Monday, April 30, 2012

Repeat, repeat, repeat

Do you ever feel like you need your own personal 007 spy style mini-voice recorder?  Like installed in my eye glasses or something.  Hell, I've got bifocals now, what's another gizmo added to them going to matter?

Mostly I need this kind of gadget because clearly I need to just have certain things recorded and ready to play at any given time.  I want one that you can program to play certain things at certain times, like "Go brush your teeth."  You could pre-record everything, set the timer and then save your voice.

This is how our morning goes, does it sound familiar to you too?  Five minutes of "brush your teeth!" followed by another five minutes of "go brush them again" because they still have that same hair-curling-ice-melting-did-a-cat-crap-in-your-mouth morning breath after their cursory 30 second swab of their gum tissue.  Note that at least 10 minutes were spent in front of the mirror HOLDING the toothbrush, but 9.5 of them were spent making faces at themselves.
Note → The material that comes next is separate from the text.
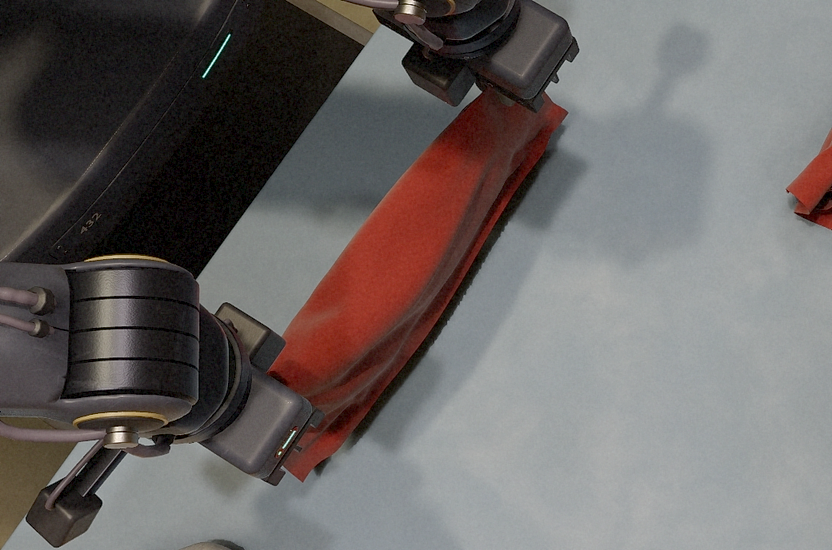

Then another fun five minutes of "put on your shoes, coat and backpack" followed by about two panicked minutes of "hurry and put your shoes, coat and backpack because it's time to go" followed by one simple "I'm leaving now" as you jump in the car, back down the driveway and watch your kids come unhinged thinking you're actually leaving them at home.  Alone.  Again.

After school time is equally awesome with several verses of "get your homework out", followed by the "I'll help you with your math but I'm not going to do it for you" refrain, and not to be forgotten the "put your homework in your homework folder" crescendo.

But not to be outdone, our nighttime routine includes a gentle reprise of the brush your teeth melody from the morning, with a splash of "put your dirty clothes in the hamper" phrasing for fun.  I really think there is money to be made on some type of device like this.  Imagine, sipping your coffee in peace while your wrist watch yells at the kids for you.  Relax with that nice glass of red wine while your eyeglasses do all the work.

Honestly, it feels like groundhog day.  EVERY day.  I know we have the technology, we just need someone to put it together.  There's got to be an app for that, right?  RIGHT?!

Friday, April 20, 2012

This year we opted to send our kids to private school for a variety of reasons.  One of them being the fact that I work in public education, I know the odds are stacked against my beautiful blonde easily distracted by shiny things girl.  Also, we thought that we could provide them with a good Christian foundation, because clearly based on the contents of my blog this is something I'm not capable of on my own.

We also thought the uniform was a cool idea, until I discovered that the school serves chocolate milk to Kindergartners who wear a white polo shirt every day.  But that is a whole different blog post entirely.

We also needed to be sure we had an all day Kindergarten placement for Brady due to my workschedule, and again because of the wonders of public education and their fantastic funding structre our local elementary school could not guarantee he could have a spot in the all day class.  Again, this is another post for another time.

I was very aware that the kids would be learning Spanish, in the school they attend they have the sweetest young lady teaching the kids conversational Spanish.  I giggle when they yell "Hola!" and I smile when they say "Gracias!".  I ask them what new words they've learned and it's always fun to hear.  Except when it appears there's a teacher's helper in the second grade class who speaks three languages fluently, luckily enough one of them is good old Espanol.

So far most things this little helper has taught the kids, likely during recess, have been fairly mild.  My personal favorite to date was Kaylee learning how to say BOOBS in spanish.  Granted, I'm sure it was slang, but nonetheless her accent was impeccable.

A couple of days ago, however, I almost totally wet myself.  I just love our little Spanish sessions, they are almost always on the way home from school.  Often times they relate to the topic at hand, something conversational, or on the rare occasion as referenced above, something that should never be repeated.

Kaylee says to me "Hey Mama!  I know what Ay Carumba means in Spanish!"  Naively I say "what does it mean?" and my sweet little innocent (yes, she is/was) blue eyed girl says "It means fuck."  My brain immediately thinks "ay carumba" and as I'm saying to her that she should never ever ever in the history of the earth ever ever ever utter that four letter word again or she'll get time out soap in the mouth and hung by her toenails Brady yells out "did she say FLUCK?"  Yes Brady, fluck.  O.    M.     G.

After running triage for awhile and once I felt I had sufficiently scared the shit out of the kids enough that they won't even THINK about saying the word I asked her where she learned it.  "Oh my friend "Betsy" (name changed to protect the girl, but innocent she's not) taught me today at recess."

Oh my flucking God.  That's just FLUCKING awesome.  Flucking unbelieveable.